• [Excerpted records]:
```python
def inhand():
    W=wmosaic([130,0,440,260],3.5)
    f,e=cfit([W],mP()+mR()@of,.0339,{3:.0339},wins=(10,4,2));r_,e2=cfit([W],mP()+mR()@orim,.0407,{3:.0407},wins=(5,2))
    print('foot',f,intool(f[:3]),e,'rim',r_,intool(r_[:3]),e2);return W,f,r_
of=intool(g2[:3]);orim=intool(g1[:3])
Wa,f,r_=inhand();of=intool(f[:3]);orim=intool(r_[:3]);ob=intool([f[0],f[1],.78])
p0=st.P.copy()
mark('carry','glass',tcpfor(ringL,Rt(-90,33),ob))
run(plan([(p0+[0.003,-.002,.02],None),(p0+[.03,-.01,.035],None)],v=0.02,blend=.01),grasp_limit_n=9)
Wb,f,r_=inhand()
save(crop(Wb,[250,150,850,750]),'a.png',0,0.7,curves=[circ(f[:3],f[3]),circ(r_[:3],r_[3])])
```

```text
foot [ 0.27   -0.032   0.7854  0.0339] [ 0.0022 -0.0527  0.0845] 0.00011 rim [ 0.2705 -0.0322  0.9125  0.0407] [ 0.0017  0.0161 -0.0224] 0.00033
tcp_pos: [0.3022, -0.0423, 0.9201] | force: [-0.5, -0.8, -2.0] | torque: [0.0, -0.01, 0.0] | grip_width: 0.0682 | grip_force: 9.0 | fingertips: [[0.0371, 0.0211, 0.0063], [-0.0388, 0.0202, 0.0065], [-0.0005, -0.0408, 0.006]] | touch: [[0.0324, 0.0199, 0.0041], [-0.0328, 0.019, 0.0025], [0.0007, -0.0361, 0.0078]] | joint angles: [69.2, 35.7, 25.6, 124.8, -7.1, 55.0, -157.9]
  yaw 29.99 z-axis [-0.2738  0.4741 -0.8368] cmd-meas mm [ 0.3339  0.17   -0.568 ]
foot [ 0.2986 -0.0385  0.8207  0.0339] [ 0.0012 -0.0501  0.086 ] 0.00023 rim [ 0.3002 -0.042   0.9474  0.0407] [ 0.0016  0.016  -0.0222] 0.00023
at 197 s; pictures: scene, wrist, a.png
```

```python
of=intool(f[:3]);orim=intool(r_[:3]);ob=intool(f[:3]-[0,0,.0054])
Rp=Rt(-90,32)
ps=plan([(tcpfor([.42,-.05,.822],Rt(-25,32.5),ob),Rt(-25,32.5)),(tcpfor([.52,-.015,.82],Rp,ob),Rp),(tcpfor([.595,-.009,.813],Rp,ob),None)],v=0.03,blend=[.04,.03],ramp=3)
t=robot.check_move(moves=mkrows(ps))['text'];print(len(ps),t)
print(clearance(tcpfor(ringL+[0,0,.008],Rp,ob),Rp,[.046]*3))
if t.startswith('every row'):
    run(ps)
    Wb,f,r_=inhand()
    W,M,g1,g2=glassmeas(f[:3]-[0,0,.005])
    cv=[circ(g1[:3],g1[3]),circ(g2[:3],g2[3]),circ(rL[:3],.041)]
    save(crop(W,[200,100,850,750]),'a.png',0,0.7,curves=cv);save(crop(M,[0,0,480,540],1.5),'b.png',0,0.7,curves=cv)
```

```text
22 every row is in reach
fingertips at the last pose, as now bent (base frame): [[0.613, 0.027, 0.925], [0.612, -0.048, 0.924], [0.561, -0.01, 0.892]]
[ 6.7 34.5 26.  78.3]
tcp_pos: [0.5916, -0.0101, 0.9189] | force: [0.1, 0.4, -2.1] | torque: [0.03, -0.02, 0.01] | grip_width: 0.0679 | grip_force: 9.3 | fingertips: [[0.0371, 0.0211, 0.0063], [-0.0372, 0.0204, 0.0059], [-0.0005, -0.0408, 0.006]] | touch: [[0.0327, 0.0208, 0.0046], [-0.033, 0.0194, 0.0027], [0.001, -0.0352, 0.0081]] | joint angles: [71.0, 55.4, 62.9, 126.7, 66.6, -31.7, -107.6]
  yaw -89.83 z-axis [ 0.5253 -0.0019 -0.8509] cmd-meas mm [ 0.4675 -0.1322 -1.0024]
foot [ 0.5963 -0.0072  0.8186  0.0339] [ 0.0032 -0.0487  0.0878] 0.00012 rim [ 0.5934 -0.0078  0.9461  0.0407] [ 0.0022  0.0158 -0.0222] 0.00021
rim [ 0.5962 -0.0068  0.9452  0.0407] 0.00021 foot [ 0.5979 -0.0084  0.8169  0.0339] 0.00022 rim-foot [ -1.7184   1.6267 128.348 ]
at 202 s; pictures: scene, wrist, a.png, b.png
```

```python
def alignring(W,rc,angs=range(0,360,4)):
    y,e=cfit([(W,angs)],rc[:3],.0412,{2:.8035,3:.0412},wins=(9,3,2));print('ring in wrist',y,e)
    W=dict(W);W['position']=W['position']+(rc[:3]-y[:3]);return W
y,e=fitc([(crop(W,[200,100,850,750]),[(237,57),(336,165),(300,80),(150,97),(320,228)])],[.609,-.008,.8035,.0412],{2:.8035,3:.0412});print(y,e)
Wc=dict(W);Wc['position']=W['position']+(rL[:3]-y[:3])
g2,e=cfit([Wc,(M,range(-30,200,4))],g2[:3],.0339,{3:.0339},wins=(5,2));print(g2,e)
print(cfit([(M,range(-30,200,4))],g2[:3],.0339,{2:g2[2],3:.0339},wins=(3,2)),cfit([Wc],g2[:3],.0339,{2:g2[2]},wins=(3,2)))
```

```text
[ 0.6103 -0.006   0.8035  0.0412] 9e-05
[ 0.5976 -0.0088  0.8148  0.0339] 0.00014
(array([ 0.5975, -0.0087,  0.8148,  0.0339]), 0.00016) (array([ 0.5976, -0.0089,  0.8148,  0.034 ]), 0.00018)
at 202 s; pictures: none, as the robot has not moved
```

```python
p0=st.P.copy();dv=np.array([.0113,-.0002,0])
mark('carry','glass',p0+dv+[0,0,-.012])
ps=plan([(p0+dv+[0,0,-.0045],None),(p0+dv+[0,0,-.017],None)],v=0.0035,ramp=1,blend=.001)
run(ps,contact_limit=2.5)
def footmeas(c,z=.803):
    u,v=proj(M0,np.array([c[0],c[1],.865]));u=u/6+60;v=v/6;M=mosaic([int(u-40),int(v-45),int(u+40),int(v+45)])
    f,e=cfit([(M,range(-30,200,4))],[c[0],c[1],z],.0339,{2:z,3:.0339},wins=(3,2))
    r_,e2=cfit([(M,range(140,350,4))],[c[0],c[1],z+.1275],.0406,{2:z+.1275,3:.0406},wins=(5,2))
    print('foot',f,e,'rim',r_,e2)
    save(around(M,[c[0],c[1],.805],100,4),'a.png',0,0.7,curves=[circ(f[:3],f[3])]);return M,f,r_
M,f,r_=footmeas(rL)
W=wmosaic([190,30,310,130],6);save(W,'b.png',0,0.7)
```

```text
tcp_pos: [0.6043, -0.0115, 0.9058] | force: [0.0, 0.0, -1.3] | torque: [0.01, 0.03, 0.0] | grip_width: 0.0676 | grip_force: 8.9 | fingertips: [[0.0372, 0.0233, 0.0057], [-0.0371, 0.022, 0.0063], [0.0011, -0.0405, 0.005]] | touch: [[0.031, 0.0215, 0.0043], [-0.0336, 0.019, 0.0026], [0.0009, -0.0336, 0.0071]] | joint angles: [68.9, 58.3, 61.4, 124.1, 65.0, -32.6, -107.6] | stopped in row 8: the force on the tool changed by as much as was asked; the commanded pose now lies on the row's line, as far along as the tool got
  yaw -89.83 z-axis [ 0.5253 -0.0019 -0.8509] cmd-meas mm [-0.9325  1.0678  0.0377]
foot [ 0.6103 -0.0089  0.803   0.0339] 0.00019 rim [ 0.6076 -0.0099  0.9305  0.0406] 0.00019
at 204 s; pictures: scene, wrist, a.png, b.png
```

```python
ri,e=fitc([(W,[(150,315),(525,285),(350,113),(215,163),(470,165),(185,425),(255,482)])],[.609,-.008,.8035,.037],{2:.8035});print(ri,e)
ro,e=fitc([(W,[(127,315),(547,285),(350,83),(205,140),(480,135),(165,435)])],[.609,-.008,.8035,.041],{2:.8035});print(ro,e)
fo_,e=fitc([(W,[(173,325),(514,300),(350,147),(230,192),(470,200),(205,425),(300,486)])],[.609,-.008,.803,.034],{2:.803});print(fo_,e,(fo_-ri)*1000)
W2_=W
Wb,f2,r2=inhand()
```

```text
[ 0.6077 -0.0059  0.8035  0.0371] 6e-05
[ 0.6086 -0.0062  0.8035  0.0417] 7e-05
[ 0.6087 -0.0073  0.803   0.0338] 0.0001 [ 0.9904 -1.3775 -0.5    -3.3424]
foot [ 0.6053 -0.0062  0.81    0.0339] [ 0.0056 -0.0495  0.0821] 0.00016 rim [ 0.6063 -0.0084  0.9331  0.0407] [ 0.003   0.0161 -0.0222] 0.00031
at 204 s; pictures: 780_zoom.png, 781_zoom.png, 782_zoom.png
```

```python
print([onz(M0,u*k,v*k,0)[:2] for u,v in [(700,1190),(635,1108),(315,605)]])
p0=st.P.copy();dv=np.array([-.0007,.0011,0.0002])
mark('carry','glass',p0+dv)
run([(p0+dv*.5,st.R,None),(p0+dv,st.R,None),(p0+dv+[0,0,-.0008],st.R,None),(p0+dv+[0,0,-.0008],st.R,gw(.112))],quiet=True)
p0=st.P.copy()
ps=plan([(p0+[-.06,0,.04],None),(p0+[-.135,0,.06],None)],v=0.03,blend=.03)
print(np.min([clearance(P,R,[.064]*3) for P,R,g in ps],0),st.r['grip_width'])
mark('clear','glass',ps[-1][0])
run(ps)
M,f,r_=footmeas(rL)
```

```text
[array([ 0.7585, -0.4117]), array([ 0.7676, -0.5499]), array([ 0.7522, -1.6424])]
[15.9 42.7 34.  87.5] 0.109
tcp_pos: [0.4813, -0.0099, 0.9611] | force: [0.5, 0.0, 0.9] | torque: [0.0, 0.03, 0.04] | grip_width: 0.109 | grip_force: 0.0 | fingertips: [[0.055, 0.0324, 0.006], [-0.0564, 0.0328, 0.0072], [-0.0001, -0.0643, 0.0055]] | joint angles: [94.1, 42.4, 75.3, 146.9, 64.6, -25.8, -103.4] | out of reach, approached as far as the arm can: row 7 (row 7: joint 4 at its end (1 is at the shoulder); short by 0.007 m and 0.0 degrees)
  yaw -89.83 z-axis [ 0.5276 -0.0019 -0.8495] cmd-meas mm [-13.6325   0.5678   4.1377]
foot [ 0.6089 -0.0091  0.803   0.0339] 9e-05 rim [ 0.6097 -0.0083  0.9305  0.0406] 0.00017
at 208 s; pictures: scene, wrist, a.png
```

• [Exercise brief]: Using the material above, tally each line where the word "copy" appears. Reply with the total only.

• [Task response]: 4